Yes, one could follow a truck. But you'd have to see it first. A drone zooting around with one or more packages dangling below will be much easier to spot. And while following one may not be plausible depending on its route, you really only need to be somewhat near its landing location. This becomes easier on non-level ground, where you could sit atop a hill and watch it descend, for example.
The first step would be to explain the possible solutions. Why? At present, negative attitudes are developing rapidly.
"Amazon has hired some of the best engineers and expert researchers in the world for this."
I feel doubtful about that. I see shortcomings on almost every Amazon web page. If managers at Amazon don't see or don't fix those, what chance is there they will solve far more difficult problems?
Drones will always fall from the sky injuring or killing. The design should be unable to exceed a safe predetermined free-fall velocity. Crumple zones should be built in to reduce the chance of injury. Fans should be ducted with forgiving grills preventing a finger from being severed.
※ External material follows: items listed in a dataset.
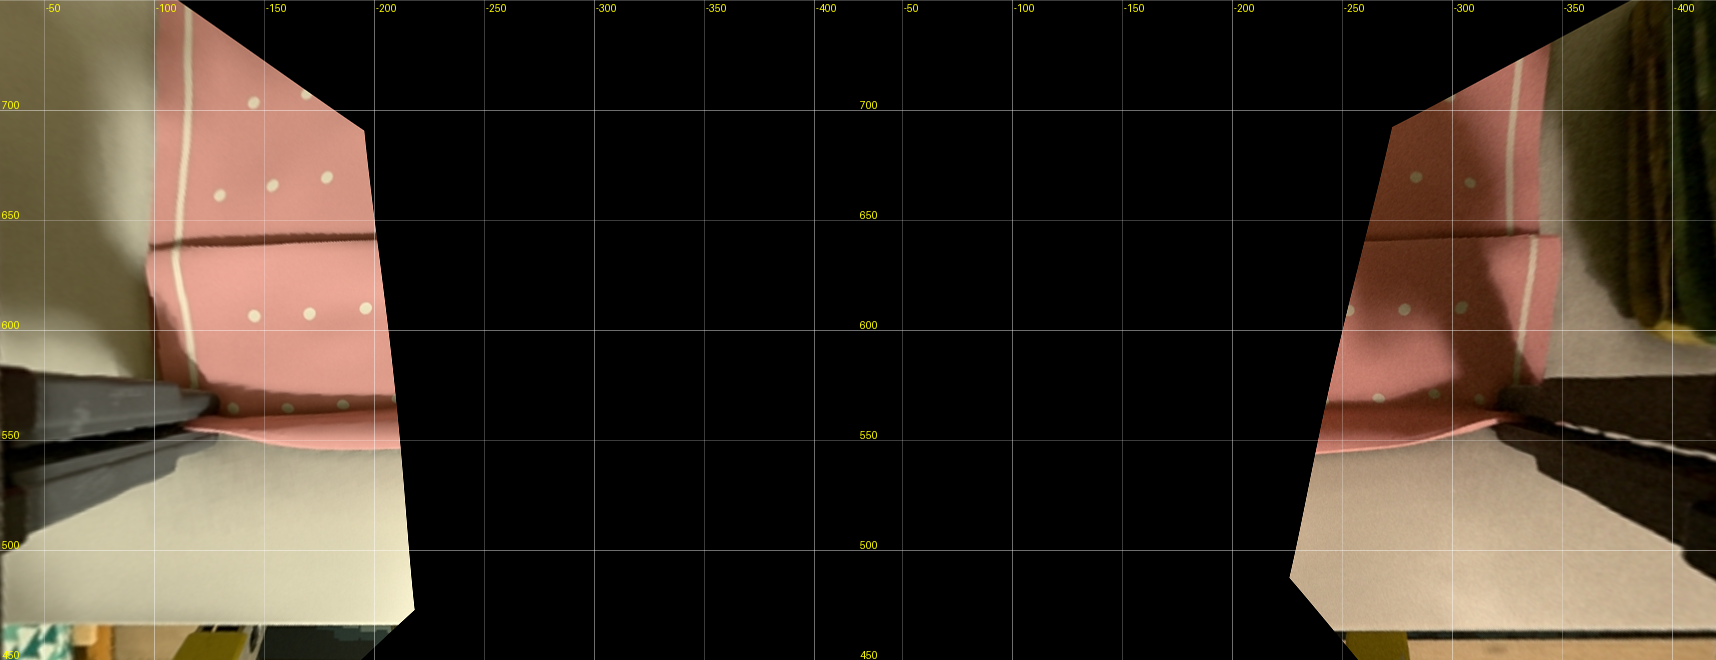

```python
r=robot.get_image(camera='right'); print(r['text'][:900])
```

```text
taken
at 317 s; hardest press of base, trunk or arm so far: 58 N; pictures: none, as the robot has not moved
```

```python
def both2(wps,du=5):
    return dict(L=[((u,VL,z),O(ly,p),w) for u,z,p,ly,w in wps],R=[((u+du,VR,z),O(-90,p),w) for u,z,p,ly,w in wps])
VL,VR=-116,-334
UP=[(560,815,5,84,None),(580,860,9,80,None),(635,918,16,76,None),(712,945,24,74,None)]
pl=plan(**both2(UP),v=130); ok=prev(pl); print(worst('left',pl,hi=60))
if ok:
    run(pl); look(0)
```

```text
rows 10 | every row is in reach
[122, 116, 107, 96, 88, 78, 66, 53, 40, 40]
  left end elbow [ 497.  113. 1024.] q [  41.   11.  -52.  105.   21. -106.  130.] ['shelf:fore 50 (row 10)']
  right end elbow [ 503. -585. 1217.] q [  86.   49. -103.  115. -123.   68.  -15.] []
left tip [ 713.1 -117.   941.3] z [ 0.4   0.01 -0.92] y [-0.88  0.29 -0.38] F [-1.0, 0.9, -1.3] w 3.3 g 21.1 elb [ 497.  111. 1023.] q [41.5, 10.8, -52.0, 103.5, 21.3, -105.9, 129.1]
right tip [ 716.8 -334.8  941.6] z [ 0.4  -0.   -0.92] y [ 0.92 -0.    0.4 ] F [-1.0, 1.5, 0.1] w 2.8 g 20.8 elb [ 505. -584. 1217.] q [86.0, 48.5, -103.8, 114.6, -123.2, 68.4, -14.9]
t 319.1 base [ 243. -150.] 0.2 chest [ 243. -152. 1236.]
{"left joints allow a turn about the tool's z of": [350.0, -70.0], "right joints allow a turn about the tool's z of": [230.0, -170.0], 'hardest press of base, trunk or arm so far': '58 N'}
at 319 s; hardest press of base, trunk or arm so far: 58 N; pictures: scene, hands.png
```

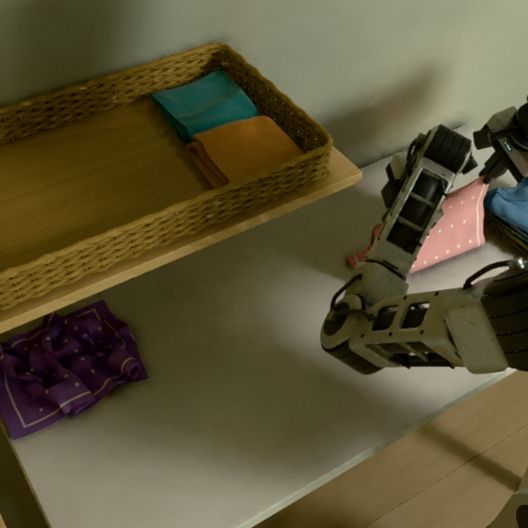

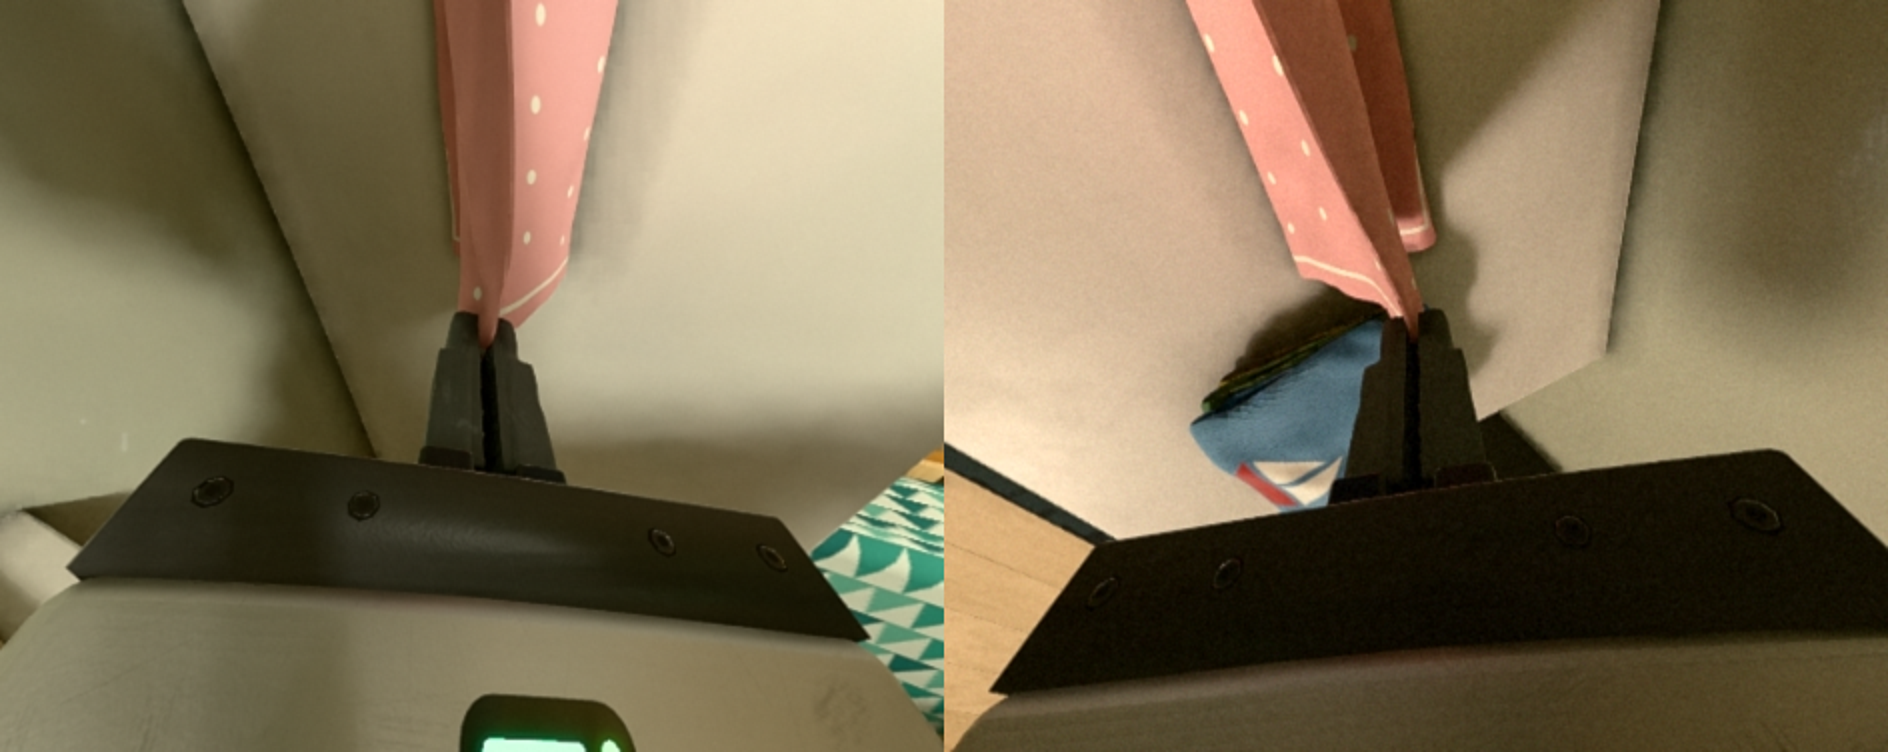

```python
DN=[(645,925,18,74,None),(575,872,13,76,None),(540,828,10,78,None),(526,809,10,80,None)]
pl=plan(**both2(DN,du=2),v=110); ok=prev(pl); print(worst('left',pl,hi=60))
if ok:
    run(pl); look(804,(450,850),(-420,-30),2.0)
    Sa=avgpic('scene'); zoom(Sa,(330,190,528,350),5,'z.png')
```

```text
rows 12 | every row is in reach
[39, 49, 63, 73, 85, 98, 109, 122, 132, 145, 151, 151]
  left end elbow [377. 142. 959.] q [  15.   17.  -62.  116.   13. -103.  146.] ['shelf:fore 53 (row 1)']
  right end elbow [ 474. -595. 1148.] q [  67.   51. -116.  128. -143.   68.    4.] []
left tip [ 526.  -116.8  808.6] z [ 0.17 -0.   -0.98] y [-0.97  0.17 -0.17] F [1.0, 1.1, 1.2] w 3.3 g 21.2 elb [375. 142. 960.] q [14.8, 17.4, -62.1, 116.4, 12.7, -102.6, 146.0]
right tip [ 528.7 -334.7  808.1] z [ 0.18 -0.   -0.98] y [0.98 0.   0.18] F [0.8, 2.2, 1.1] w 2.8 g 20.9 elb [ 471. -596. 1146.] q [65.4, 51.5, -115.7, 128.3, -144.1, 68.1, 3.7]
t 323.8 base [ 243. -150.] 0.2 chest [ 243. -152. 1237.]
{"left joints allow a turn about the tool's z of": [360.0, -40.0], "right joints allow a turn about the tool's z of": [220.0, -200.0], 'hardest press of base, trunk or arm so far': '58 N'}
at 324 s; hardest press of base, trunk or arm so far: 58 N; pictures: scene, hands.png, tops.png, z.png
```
Safety should be the first concern of the FAA. It will use a bit more power but they will still have healthy savings.
What about the mental condition of the writers of the stories to which I linked?
Make all the buggy whip jokes you want. But sooner or later it should become time that we start protecting people instead of corporations.
Of course they are, after all this is one of the necessary steps to "freedom from people" also known as "useless eaters".
Can I keep the drone, too, along with my order?!
;-)
Can I shoot down a drone that is passing over my house (and keep the payload) as a toll for using my airspace?
Can I keep the pkg that was incorrectly delivered to my house?
(What also works is to replace the "Can I" above with "I will".)
Self-importance and self-indulgence is the root of ALL evil.